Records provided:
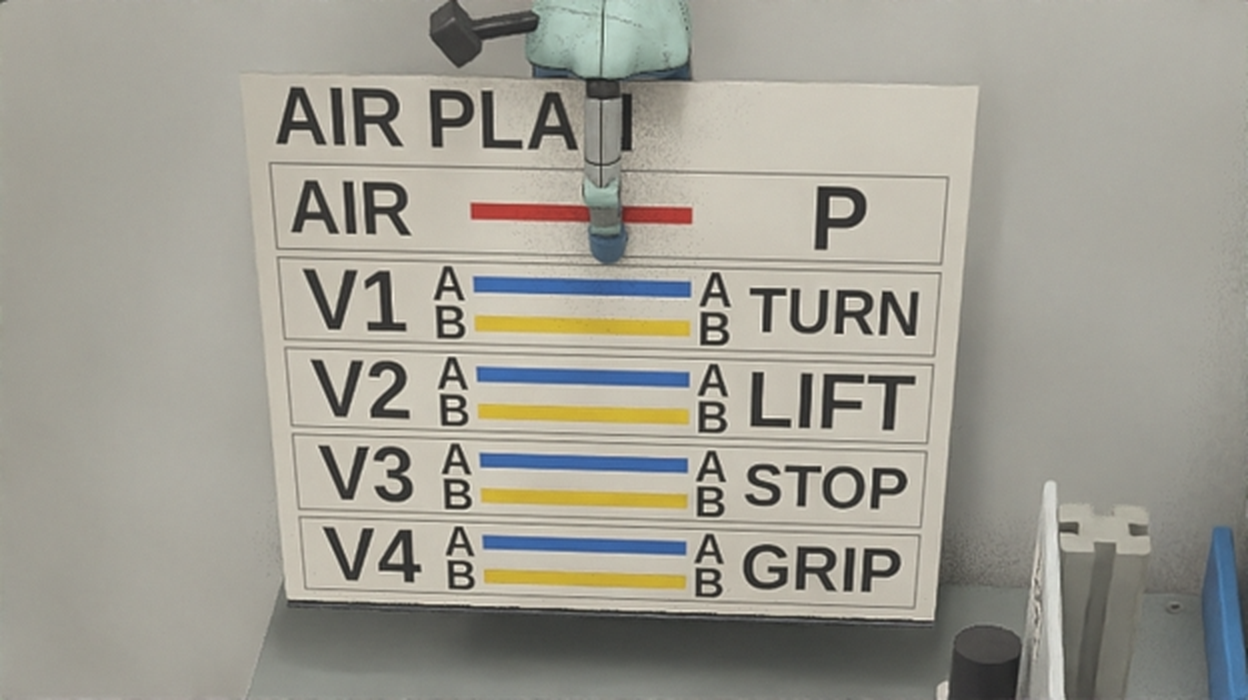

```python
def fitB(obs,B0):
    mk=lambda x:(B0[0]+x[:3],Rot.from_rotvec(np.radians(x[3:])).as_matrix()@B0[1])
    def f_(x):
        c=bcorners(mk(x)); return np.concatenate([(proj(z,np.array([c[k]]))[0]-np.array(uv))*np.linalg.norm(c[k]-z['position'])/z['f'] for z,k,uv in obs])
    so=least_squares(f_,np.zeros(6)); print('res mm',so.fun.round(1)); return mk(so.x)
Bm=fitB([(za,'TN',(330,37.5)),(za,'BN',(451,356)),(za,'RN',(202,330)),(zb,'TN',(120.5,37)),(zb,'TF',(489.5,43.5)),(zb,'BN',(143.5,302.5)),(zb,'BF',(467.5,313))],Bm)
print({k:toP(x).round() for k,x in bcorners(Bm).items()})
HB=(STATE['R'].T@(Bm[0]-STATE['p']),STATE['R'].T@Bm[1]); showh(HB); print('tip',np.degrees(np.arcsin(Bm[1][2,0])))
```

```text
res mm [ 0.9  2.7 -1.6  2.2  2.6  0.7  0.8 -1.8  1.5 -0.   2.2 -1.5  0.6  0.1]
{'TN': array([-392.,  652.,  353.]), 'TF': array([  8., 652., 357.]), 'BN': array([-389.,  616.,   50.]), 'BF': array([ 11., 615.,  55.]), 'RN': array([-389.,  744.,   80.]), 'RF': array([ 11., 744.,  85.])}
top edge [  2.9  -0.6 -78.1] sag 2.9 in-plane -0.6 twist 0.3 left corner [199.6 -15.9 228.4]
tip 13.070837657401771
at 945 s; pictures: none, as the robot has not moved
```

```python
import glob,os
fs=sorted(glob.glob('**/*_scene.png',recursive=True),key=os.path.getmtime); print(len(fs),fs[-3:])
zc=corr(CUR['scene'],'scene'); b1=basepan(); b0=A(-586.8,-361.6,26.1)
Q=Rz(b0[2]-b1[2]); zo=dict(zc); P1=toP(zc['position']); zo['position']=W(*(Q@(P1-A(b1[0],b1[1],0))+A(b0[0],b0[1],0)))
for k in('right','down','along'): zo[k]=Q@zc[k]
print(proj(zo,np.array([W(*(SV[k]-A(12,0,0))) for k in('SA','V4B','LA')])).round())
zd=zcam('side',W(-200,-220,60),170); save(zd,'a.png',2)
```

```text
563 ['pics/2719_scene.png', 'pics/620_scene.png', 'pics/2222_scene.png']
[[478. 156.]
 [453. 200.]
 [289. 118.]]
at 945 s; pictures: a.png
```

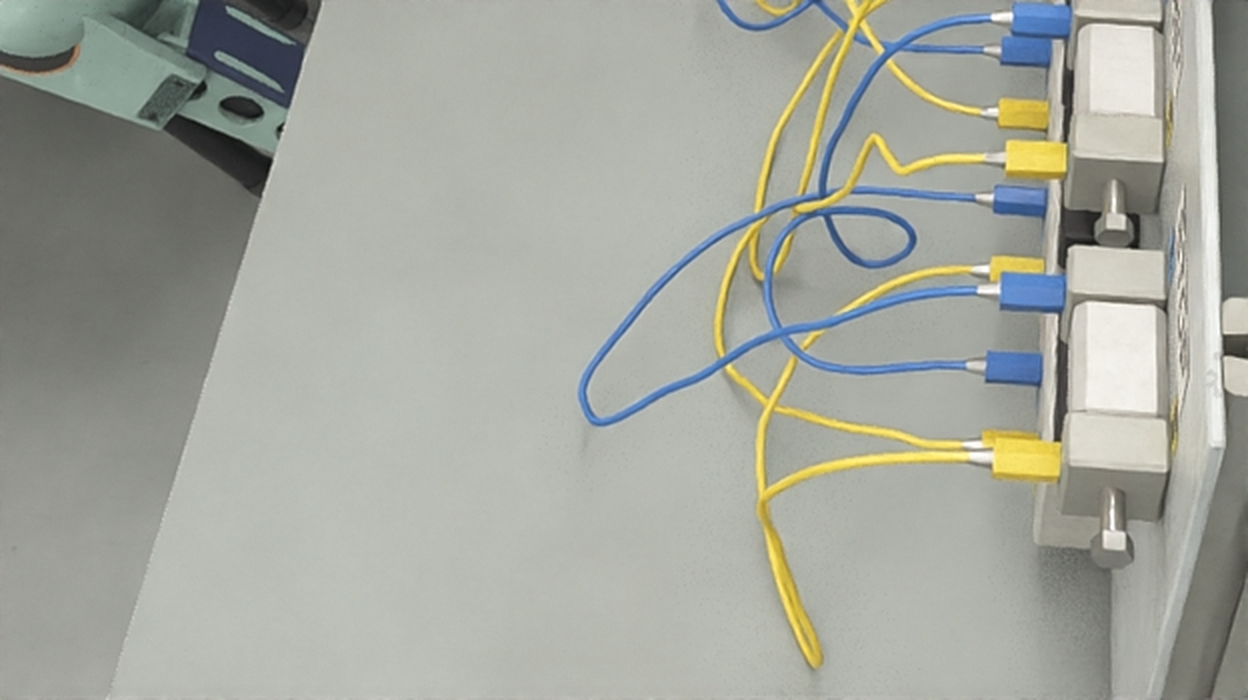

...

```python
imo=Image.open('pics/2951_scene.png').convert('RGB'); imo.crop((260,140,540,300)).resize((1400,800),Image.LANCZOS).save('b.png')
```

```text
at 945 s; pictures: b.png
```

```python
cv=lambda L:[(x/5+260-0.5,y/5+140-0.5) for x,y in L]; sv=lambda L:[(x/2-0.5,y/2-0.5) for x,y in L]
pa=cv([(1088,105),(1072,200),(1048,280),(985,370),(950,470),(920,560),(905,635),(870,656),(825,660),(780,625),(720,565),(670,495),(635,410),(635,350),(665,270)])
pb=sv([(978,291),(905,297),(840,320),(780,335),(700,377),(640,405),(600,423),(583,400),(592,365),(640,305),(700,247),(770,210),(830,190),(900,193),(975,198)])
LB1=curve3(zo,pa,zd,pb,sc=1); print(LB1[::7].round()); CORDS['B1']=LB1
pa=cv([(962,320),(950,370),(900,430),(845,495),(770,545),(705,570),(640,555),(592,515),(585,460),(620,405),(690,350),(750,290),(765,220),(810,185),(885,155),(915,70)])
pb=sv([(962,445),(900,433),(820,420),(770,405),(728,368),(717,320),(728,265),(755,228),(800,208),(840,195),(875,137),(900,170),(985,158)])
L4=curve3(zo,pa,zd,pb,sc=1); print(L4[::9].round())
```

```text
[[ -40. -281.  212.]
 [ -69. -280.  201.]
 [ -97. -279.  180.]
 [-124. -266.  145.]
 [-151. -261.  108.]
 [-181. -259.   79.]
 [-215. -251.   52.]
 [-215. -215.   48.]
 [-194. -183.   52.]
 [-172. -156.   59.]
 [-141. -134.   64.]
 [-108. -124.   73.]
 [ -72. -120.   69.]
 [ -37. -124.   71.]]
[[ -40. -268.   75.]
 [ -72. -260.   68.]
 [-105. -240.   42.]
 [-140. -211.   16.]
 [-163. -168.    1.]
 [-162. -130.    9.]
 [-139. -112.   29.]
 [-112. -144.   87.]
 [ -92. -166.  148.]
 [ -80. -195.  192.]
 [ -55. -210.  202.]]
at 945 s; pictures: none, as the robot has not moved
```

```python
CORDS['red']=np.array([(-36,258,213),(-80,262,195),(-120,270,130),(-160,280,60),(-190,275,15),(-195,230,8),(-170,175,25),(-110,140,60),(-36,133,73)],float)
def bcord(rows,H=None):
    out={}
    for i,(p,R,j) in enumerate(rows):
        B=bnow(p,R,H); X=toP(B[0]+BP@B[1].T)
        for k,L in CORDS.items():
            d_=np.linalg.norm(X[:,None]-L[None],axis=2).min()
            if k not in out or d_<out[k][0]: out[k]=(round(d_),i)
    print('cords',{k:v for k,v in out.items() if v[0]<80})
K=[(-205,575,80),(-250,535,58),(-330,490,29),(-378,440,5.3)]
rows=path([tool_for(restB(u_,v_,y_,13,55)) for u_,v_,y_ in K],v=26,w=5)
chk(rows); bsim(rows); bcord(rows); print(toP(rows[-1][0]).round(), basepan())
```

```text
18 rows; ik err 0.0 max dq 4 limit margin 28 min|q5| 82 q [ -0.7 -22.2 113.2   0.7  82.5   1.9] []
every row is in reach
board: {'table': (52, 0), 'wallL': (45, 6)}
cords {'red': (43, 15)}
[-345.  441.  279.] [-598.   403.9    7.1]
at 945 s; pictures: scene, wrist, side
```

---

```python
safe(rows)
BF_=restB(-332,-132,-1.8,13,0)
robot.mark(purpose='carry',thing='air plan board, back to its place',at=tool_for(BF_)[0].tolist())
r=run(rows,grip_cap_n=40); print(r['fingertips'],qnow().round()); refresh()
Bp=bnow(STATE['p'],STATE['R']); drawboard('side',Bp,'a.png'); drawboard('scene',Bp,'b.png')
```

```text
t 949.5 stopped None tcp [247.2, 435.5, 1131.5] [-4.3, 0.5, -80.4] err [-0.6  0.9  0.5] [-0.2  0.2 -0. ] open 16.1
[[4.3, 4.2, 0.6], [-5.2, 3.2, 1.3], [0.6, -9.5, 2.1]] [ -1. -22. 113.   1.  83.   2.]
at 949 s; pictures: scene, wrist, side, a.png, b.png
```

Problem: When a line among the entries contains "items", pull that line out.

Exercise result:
print({k:toP(x).round() for k,x in bcorners(Bm).items()})
        for k,L in CORDS.items():
    print('cords',{k:v for k,v in out.items() if v[0]<80})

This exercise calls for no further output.